Biographical Database of Black Women Suffragists

Biography of Helen A. Cook, 1837-1913

 

By Ciara VanCour, undergraduate student: SUNY Potsdam, Potsdam, NY

 

 

Mrs. Helen A. Cook, from The Colored American (Washington, D.C.), June 4, 1898.
 

Helen Appo Cook was born in the state of New York in 1837, and died in Washington, D.C. of pneumonia and heart failure in 1913. She was born to William Appo and Elizabeth Brady Appo, both African American. Her father was a musician, who taught both music and French when he was not performing, and her mother owned a millinery business. Not much is known concerning Cook's upbringing. It is believed that she was well-educated, as she came from a prominent family, and it has been reported that she could speak French and play the organ with great skill. Through her mother, Helen Appo Cook became familiar with the cause of women's rights. In a letter to Susan B. Anthony in 1898, Cook describes accompanying her mother at a young age to the home of Lucretia Mott where she listened to several speakers discuss human freedom and women's rights. These experiences led her to attend the first suffrage conference held in Washington D.C., which she describes as a disappointment in that women's suffrage was completely ignored, and the suffrage of newly emancipated slaves was the main topic of concern.

In 1864, Helen Appo married John Francis Cook, Jr. and moved to Washington, D.C. where her husband was an educator and tax collector. Together they had five children. The Cook family was one of the most prominent and wealthy black families in the nation's capital at the time. Her in-laws were known for their work in education, religion, politics, and community service.

Upon moving to Washington, D.C., Helen Appo Cook took an interest in the situation of black women. Though some sources report Helen Cook to have been a mere housewife, she was actually a key leader in the women's club movement. In 1892, Cook began working with the Colored Women's League and became its first president, a role that she would continue to fill until 1903. The purpose of the Colored Women's League was to collect facts regarding the moral, social and intellectual development of blacks, to foster unity, to encourage progress, and to determine how best to promote the interests of blacks. The League also held sewing classes, mothers' meetings, held garden parties to raise funds for day nurseries, and offered night classes to black mothers.

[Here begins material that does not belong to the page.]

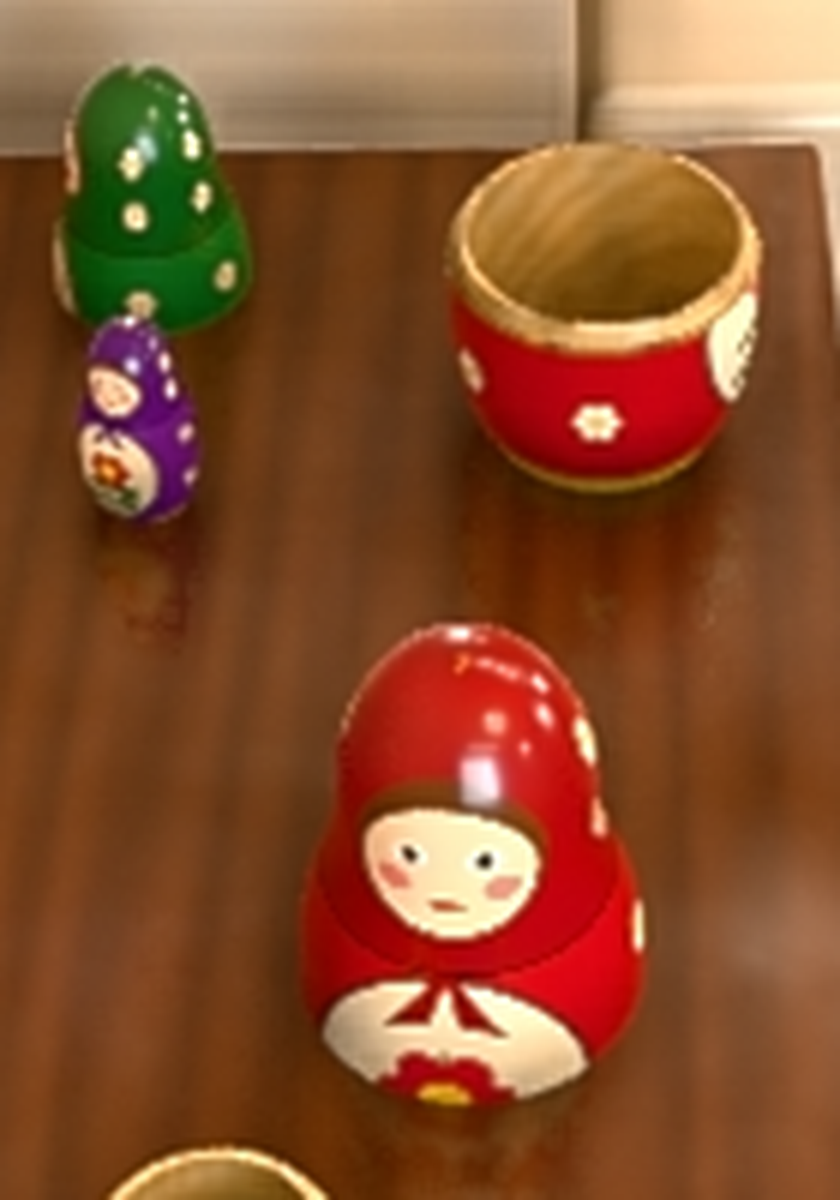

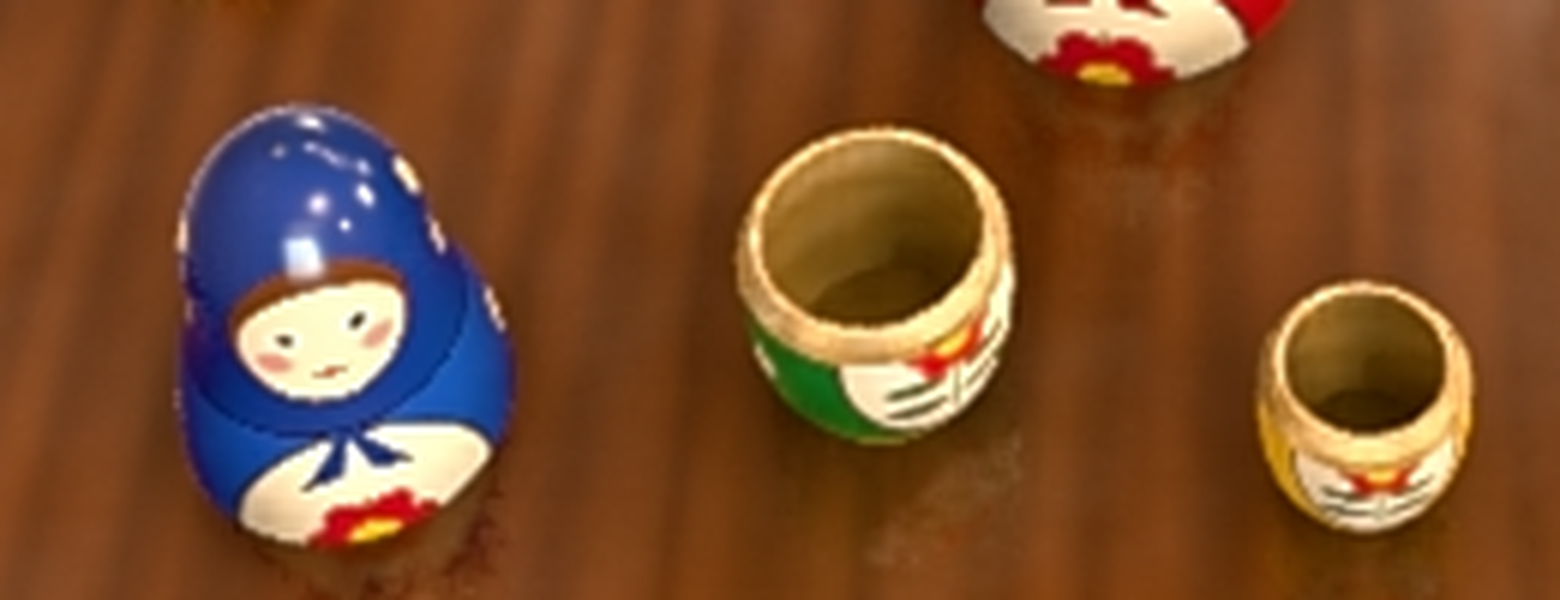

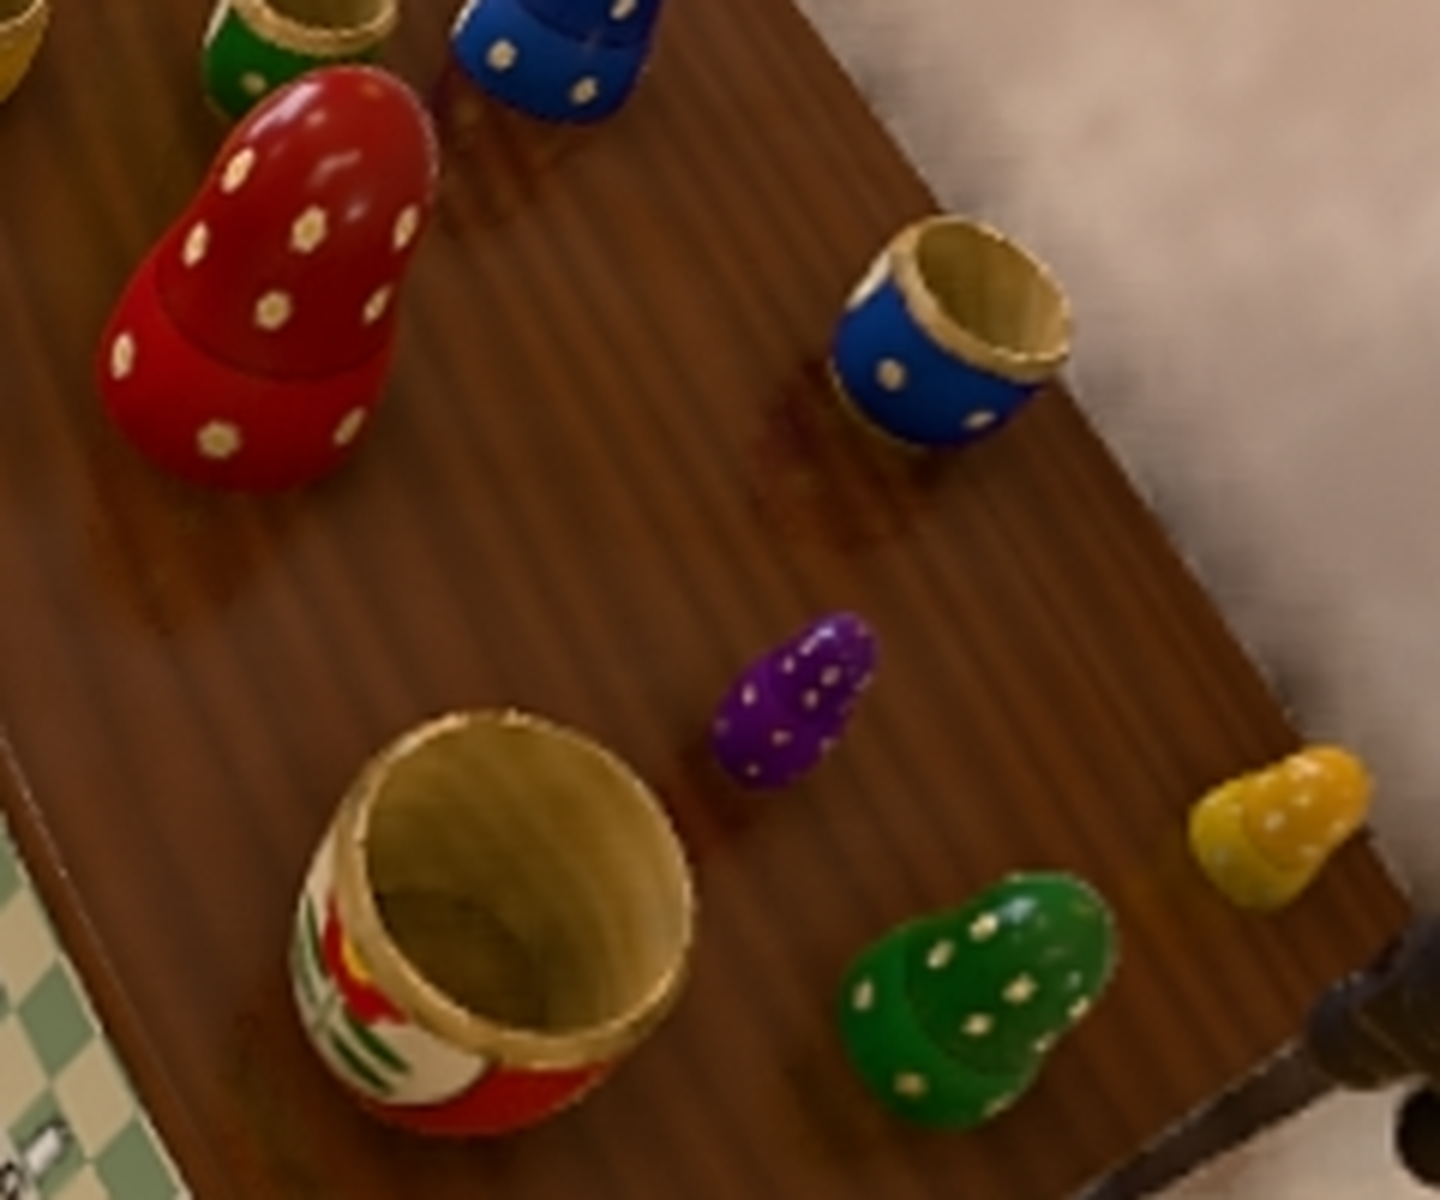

In 1895, Cook traveled to Boston where she attended the First National Conference of Colored Women of America. The conference was called in response to an assault on the character of black women by the Missouri Press Association, and lasted for three days. Cook was elected vice president of the conference, and on July 29th addressed her peers calling for unity among black women through the creation of a national league. As a result of the conference, the National Federation of Afro-American Women was created with the goal of restoring the reputation of all black women across the country. A year later, in 1896, Cook's vision of a national league came to fruition when the Colored Women's League and the National Federation of Afro-American Women consolidated under the National Association of Colored Women. The consolidation was the result of much negotiation between the two clubs concerning leadership. The NACW was placed under the leadership of elite and well-educated women (including Helen Cook), who viewed racial uplift as a means of maintaining their own social status. However, Cook has been documented as being genuinely concerned with the welfare of black women and children.

In 1898, Cook joined W.E.B. Du Bois at the Congress of Mothers Conference. In her speech "We Have Been Hindered: How Can We Be Help?" (See p. 50 of Proceedings of the Second Annual Convention of the National Congress of Mothers) Cook denounced the tendency for whites to identify negative behavior traits as inherent among blacks. Instead, Cook explained that such traits were the effects of poverty and prejudice, to which blacks had disproportionately fallen victim. In 1906 at the age of sixty-nine, Cook continued her reform efforts by joining the Niagara Movement. Led by Du Bois, the Niagara Movement explicitly and forcefully condemned racial discrimination and segregation. Its members, like Helen Cook, demanded economic and educational opportunities, as well as the right to vote for both black men and women.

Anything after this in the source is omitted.